Other parents "cleared out of the park." My friend and I decided to stay and at least be "witnesses." My friend was bothered because she knew it was a toy. She had been watching them rehearse their play the whole time. She was appalled that he was so "roughed up." I was too. All I could think of is how "we" (black people, especially black young boys) get treated. I was enraged and saddened at the same time. (Talk about mixed feelings and controversy.)

The other black boy from the group was speaking. He was saying how, "it's just a toy..." The black cops (another had come at this point) told him, "somebody called 911 because they thought it was real." The black cop who just arrived asked the boy what his name was and asked him to come closer. The children are actually in shock. I'm sitting there like it is something out of a movie.

My friend goes over to explain to the cops that she knew it was a toy and they were just practicing a play. Her commenting alone, may have bought them some "grace," if you would. Finally, one of the children's mother came over and the cops seemed to "release them" to the parent and they all left.

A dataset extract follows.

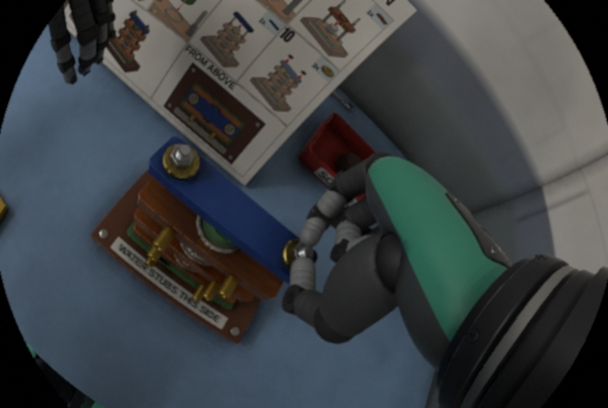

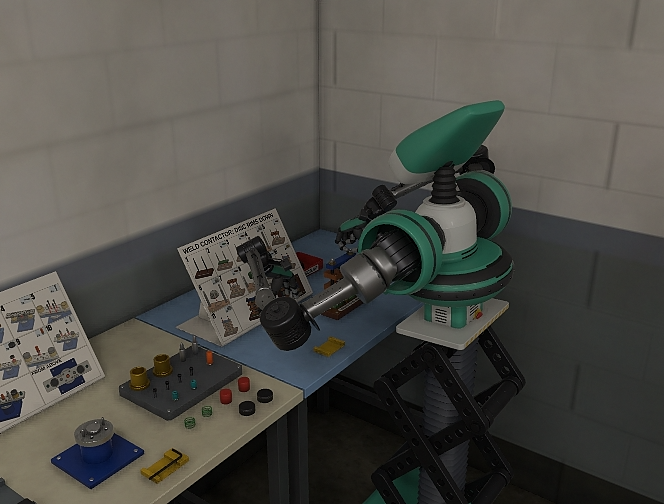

I am still sitting there, admiring my friend for her bravery and questioning why didn't I go over and "help?" Well, for one, I did not know they had a "play gun." She had more information than I. Also, a part of me wanted to grab the little black boys and smack them.

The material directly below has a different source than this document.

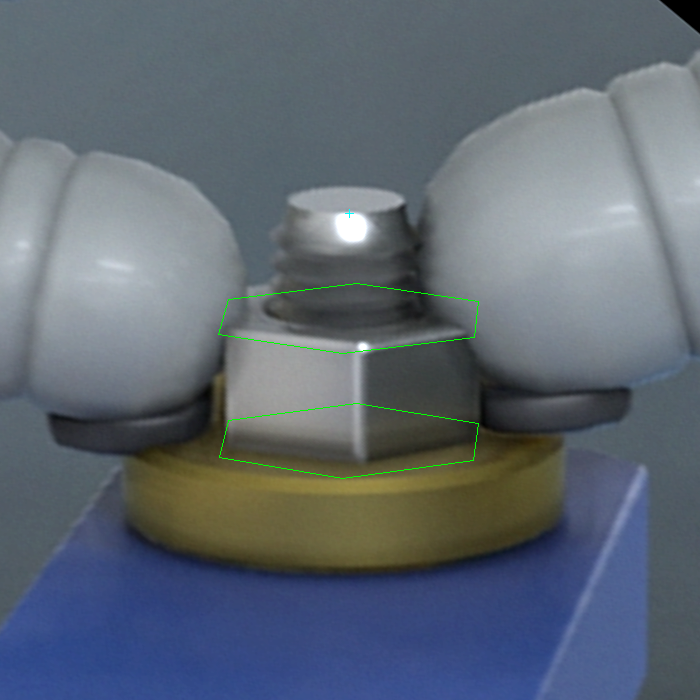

Dang, for real? For real!!!! But why???? Because they need a reality check.

You don't play...no...black boys don't play with a toy "gun" in a park. Being a young black boy in America with a toy "gun" in a public park, in clear view of houses from across the street, is just not a smart decision.

Think!!! Let's say they came up when he had it out, pointing it at one of his classmates (heaven forbid one of the white classmates) and that's all the cops see. It could have gone badly and the headlines would have read, "Black boy shot down at the park with a "toy" gun in his hand!"

I am the first one to advocate for our young black boys! The cops, once they found out it was a fake, could have talked or "mentored" to them. But, they were probably too angry or emotional at that point...which is not good. Who needs an emotional cop? I know they get calls all the time and to find out it was a toy probably did not help. What's going to happen the next time something like that happens? They will be slower to respond. (Hell, in some neighborhoods they don't come until it's too late!)

Bottom Line - You do not play with "toy" guns...sorry...Black children, especially black boys, do not play with "toy" guns in a park or outside. It is not the same time as when I grew up or heck even before that, when you could play "cops and robbers" and no one would think twice. We live in different times today! And we need to realize! It's not all about what's right and wrong...it's about surviving long enough so we can change what's wrong and make it right. Black America...America...needs to wake up and accept the awesome responsibility of correcting "race relations."

Now I am just reminded that I have to teach my young black son some very different "offensive and defensive" lessons. One lesson - Do not give somebody license to "kill" you! Sorry, that's just how I feel. What do you think?

2 comments:

Niambi said...

Niambi, you are right on point. Ditto to your words. I think you hit it on the nail. Raising a beautiful man child myself, I pray for his safety and sanity everyday. I say "man child" because there are parts of him that can not afford to be innocent and naive in this day and time. So I am balancing helping him to know in his core who he is verses how he may be treated in the world - and he is only five!!!!

Kai said...

I absolutely agree that a lesson was lost when these children decided to put themselves in that situation. I am eager to protect the innocence of my sons and allow them to grow without the stresses of being perceived as guilty while providing the lessons necessary to allow them to protect that very innocence that I cherish.